There is a fundamental disjoint between theoretical measures of information leakages and their applications in practice. This issue is addressed in the second part of this dissertation by proposing a data-driven framework for learning Censored and Fair Universal Representations (CFUR) of data. This framework is formulated as a constrained minimax optimization of the expected $\alpha$-loss where the constraint ensures a measure of the usefulness of the representation. The performance of the CFUR framework with $\alpha=1$ is evaluated on publicly accessible data sets; it is shown that multiple sensitive features can be effectively censored to achieve group fairness via demographic parity while ensuring accuracy for several \textit{a priori} unknown downstream tasks.

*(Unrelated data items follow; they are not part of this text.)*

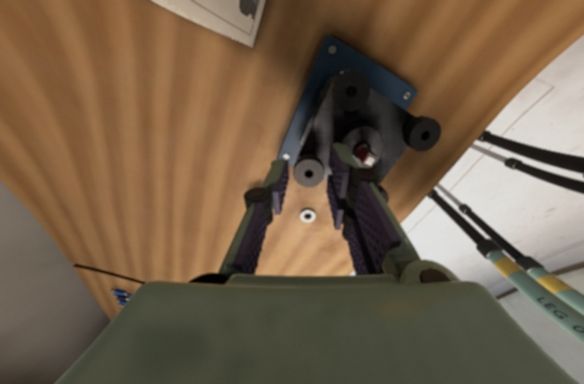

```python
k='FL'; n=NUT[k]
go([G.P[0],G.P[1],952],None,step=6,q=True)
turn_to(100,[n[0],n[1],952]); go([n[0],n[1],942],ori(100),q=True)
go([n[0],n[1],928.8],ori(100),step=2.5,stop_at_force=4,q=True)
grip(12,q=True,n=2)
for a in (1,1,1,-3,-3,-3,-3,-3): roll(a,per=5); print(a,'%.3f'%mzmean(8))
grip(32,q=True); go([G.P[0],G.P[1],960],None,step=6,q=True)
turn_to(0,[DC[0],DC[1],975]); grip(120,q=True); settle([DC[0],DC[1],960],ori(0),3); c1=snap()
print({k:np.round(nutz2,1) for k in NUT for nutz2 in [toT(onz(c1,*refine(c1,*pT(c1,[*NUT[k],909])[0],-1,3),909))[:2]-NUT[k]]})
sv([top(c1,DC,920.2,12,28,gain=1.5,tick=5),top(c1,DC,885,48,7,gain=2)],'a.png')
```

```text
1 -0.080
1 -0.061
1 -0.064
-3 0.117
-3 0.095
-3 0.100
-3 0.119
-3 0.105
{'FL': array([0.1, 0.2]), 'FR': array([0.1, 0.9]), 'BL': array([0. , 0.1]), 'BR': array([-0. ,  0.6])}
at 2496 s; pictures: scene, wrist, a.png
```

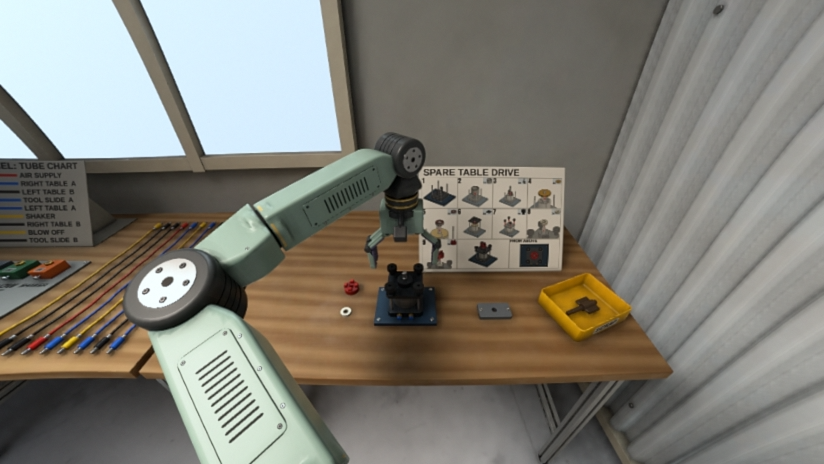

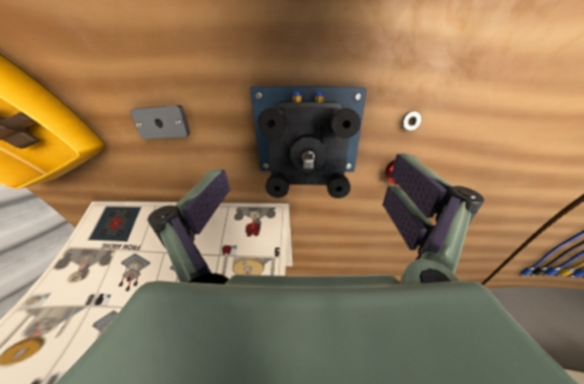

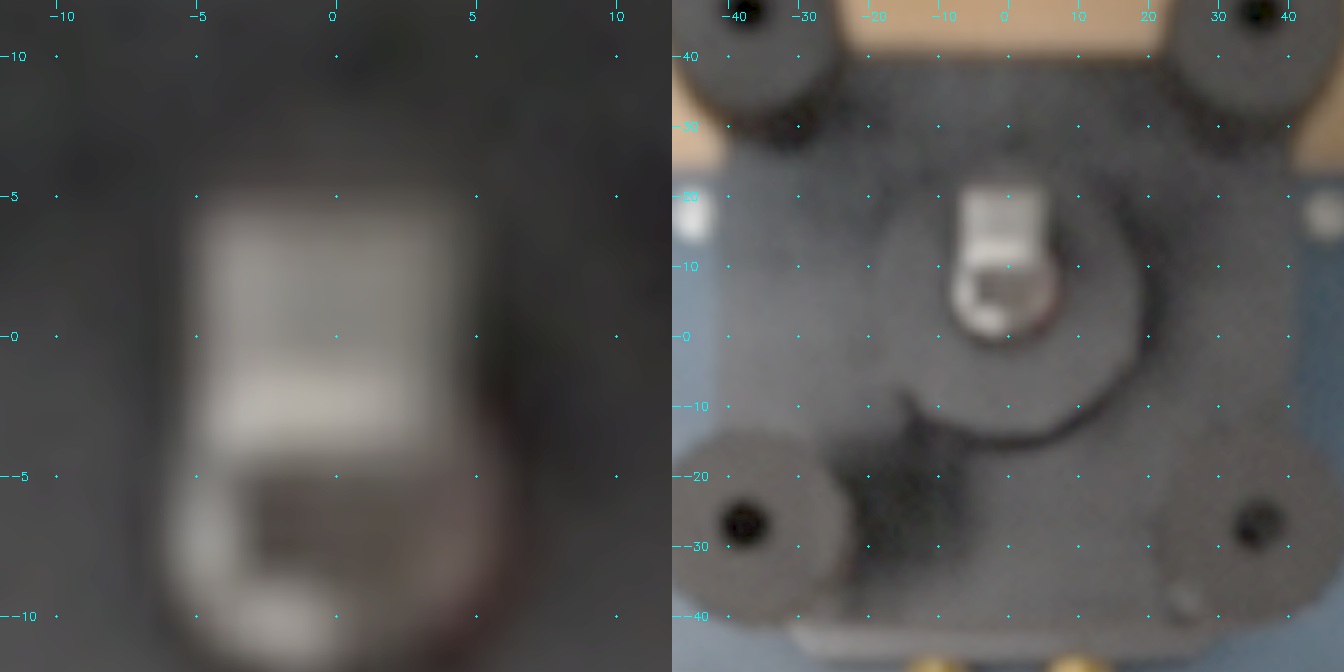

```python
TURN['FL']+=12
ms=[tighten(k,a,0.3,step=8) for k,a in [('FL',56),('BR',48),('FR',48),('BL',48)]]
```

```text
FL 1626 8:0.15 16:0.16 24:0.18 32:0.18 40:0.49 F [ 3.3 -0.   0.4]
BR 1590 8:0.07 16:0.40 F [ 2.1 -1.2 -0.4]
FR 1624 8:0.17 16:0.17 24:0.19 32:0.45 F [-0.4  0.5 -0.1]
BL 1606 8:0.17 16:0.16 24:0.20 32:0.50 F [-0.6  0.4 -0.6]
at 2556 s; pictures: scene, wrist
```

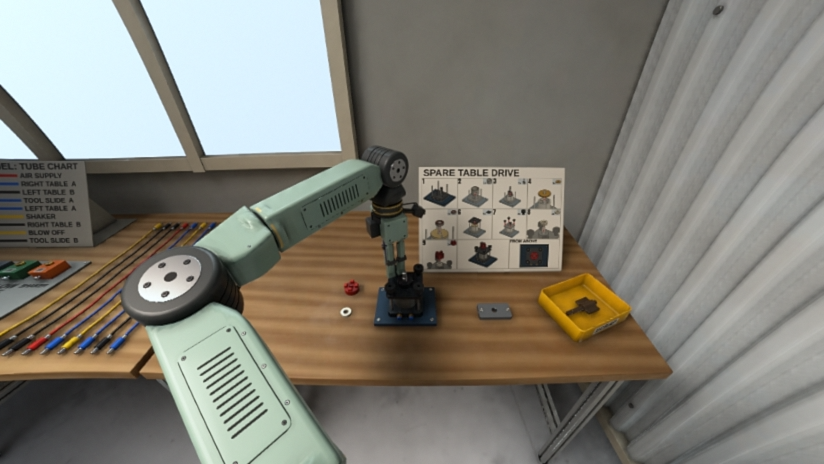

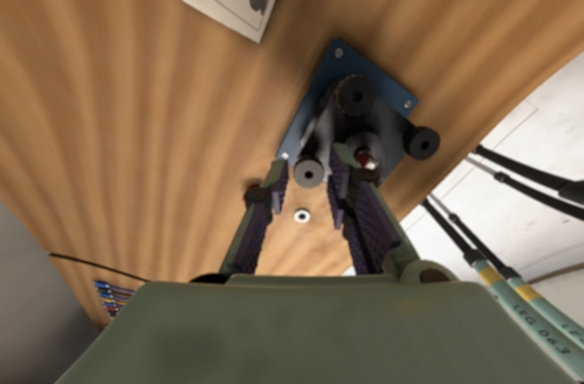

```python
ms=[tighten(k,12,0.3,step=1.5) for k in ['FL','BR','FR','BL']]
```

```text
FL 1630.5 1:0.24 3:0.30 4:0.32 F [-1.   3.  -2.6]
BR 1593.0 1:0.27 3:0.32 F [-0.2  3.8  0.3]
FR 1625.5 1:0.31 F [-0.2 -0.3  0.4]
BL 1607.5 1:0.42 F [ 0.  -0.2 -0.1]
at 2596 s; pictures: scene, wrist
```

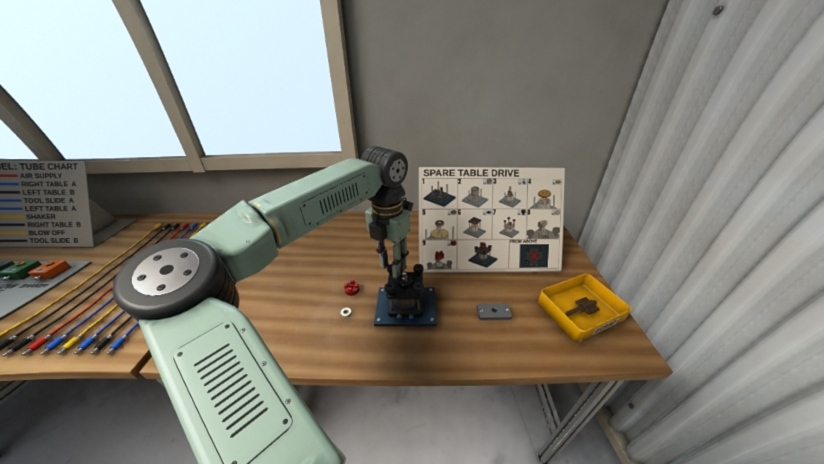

Finally, focusing on worst-case measures, novel information-theoretic tools are used to refine the existing relationship between two such measures, $(\epsilon,\delta)$-DP and R\'enyi-DP. Applying these tools to the moments accountant framework, one can track the privacy guarantee achieved by adding Gaussian noise to Stochastic Gradient Descent (SGD) algorithms. Relative to state-of-the-art, for the same privacy budget, this method allows about 100 more SGD rounds for training deep learning models.